Le temps n’est pas propice à l’action. Il convient d’attendre, de faire preuve de patience, de laisser la vie se dérouler comme elle l’entend et nous mener là où elle le veut. C’est ce que dirait le langage ésotérique du tarot ou du yi-king.



C’est toutefois plus facile à se dire qu’à réaliser au quotidien. Quand écrire représente à la fois un mode d’expression et le moyen de gagner sa vie et que la main écriveuse refuse soudain d’obéir, que faire ?

Je ne parle pas ici de la panne d’inspiration qui afflige certains écrivains devant la page blanche. Bien que je ne sois pas écrivain, cette panne, je la connais. Je ne la combats pas. J’attends que le souffle revienne. Il revient toujours, si l’on s’occupe à autre chose, quoiqu’il puisse se faire attendre des mois et parfois des années.

Cette fois, il s’agit d’une expérience nouvelle. Pendant des mois, j’ai perdu en partie l’usage de la main droite, celle que j’appelle la main écriveuse. J’ai cru que je ne pourrais plus tenir convenablement un crayon ou taper sur un clavier. Soudain, la faculté d’écrire a pris une importance inattendue à mes yeux et j’ai pris conscience de mon insouciance passée à son égard. Comme s’il était banal d’écrire... Parlez-en aux analphabètes.

Je n’ai pas toujours compris que c’était une chance, peut-être même un privilège, de pouvoir décripter les mots, leur apparence, leurs sens multiples. Le plaisir de jouer avec des mots, de les assembler à sa guise et de recommencer autant de fois que souhaitées, de confier à de simples mots la mission de porter des messages de la plus haute importance. Les mots, on les dénigre parfois , - il est remarquable que ceux et celles qui savent le mieux les manipuler soient souvent les plus habiles à les discréditer (par snobisme ?) - néanmoins ils demeurent, écrits ou parlés, un lien privilégié entre les êtres.

Il en va des facultés comme des personnes. On les prend pour acquises. C’est au moment de les perdre qu’on les découvre essentielles. On se demande comment on pourra vivre sans elles. Par expérience, hélas !, je sais cela depuis longtemps. D’où le sentiment d’urgence que j’ai éprouvé face à cette perte temporaire. Comme si ne plus pouvoir écrire, c’était franchir d’un seul trait le chemin qui sépare de la mort. J’ai craint d’en perdre tout à fait la faculté. Alors, j’ai eu recours avec la vieille habitude d’écrire dans ma tête. Doutant de la mémoire humaine, cette faculté oublieuse, j’ai parfois mis mes mots « en conserve », c’est-à-dire que je les ai confiés à un magnétophone.

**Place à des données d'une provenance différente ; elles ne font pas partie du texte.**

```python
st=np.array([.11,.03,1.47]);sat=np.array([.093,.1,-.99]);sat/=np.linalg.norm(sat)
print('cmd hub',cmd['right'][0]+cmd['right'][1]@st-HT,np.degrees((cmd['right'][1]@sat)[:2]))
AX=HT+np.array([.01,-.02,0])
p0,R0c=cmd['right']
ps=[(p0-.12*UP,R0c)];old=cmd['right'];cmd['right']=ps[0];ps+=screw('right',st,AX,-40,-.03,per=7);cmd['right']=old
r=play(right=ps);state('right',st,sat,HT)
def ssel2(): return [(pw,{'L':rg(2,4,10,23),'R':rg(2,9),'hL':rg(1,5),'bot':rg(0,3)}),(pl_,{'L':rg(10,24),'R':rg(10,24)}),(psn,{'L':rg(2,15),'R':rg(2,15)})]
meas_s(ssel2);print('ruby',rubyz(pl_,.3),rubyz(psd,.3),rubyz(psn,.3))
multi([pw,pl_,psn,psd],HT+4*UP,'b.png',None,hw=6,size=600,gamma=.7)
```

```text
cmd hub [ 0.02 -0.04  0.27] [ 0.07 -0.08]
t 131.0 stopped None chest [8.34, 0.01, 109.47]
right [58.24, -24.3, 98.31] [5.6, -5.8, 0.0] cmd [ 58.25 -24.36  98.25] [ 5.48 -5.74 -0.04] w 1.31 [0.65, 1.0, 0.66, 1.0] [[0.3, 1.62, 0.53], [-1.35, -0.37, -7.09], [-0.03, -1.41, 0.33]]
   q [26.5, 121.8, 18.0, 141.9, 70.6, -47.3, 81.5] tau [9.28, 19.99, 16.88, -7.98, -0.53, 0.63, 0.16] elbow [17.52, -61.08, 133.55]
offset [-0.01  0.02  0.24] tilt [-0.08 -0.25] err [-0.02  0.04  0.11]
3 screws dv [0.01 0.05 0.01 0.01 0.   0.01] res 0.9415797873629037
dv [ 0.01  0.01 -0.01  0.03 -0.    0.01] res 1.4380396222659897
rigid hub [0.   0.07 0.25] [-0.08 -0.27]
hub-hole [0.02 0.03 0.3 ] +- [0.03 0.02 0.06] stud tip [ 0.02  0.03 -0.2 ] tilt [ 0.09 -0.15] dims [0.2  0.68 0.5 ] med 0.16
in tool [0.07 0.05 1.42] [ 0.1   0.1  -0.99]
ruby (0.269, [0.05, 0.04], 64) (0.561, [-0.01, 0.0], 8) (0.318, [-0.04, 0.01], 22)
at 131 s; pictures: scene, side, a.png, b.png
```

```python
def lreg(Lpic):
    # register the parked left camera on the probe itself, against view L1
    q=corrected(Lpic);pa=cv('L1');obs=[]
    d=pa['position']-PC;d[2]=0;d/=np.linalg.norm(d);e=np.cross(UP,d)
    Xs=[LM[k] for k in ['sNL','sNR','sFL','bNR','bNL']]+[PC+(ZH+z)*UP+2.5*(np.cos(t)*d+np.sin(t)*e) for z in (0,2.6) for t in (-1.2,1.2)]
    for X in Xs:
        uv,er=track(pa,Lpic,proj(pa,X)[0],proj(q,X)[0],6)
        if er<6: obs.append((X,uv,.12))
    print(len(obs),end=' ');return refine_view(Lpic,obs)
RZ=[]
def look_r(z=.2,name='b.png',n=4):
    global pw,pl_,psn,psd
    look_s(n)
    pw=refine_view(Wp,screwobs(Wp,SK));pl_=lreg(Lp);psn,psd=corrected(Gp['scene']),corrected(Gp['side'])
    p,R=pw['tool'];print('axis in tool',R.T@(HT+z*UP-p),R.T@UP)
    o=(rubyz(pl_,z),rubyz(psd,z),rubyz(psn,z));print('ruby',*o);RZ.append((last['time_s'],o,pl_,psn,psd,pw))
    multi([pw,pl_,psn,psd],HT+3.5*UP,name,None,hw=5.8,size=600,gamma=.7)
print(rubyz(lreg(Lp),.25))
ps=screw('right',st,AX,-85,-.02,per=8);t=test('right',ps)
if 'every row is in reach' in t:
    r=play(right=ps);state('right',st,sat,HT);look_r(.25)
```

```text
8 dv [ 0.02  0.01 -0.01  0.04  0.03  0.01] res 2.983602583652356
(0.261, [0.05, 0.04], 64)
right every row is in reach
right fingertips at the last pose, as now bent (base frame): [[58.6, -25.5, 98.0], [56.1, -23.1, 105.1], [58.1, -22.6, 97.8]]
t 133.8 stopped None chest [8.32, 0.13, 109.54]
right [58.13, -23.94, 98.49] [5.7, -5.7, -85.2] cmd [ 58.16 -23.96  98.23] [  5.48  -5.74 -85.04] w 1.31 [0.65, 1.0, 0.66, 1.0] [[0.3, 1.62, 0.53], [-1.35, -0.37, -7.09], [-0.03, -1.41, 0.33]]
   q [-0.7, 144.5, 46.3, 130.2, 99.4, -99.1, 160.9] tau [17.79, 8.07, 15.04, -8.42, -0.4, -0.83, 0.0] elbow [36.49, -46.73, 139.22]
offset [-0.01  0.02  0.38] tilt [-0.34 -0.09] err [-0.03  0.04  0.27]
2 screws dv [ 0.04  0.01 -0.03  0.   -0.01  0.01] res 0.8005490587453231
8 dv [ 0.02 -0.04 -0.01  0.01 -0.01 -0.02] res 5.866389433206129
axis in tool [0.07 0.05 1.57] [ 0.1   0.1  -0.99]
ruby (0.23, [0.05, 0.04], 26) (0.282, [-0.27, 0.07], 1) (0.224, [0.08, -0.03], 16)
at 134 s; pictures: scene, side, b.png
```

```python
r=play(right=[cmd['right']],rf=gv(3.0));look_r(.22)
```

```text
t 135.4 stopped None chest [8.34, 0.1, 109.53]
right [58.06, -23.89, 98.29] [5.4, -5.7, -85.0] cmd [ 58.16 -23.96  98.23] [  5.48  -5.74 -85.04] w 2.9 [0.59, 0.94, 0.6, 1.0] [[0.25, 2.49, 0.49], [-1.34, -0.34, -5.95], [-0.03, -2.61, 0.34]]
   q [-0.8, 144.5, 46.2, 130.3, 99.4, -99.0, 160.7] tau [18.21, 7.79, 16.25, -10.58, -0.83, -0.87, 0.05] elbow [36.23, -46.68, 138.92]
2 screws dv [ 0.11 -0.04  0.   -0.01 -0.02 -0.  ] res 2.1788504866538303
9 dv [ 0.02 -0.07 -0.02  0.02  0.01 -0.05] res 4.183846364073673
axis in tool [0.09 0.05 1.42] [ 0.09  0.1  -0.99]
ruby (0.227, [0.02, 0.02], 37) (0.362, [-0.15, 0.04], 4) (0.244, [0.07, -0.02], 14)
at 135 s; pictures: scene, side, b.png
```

Faisant mauvaise fortune bon coeur, j’ai occupé mon temps à de petites choses. Oh, des frivolités qui ne contribuent guère à la productivité chère à notre société. Réfléchir, par exemple. M’interroger sur le monde. Re-découvrir l’expression de la vie dans la musique, la nature, les livres. Observer mes chats et les oiseaux. Il y a beaucoup à apprendre de l’oisiveté. (M.C.)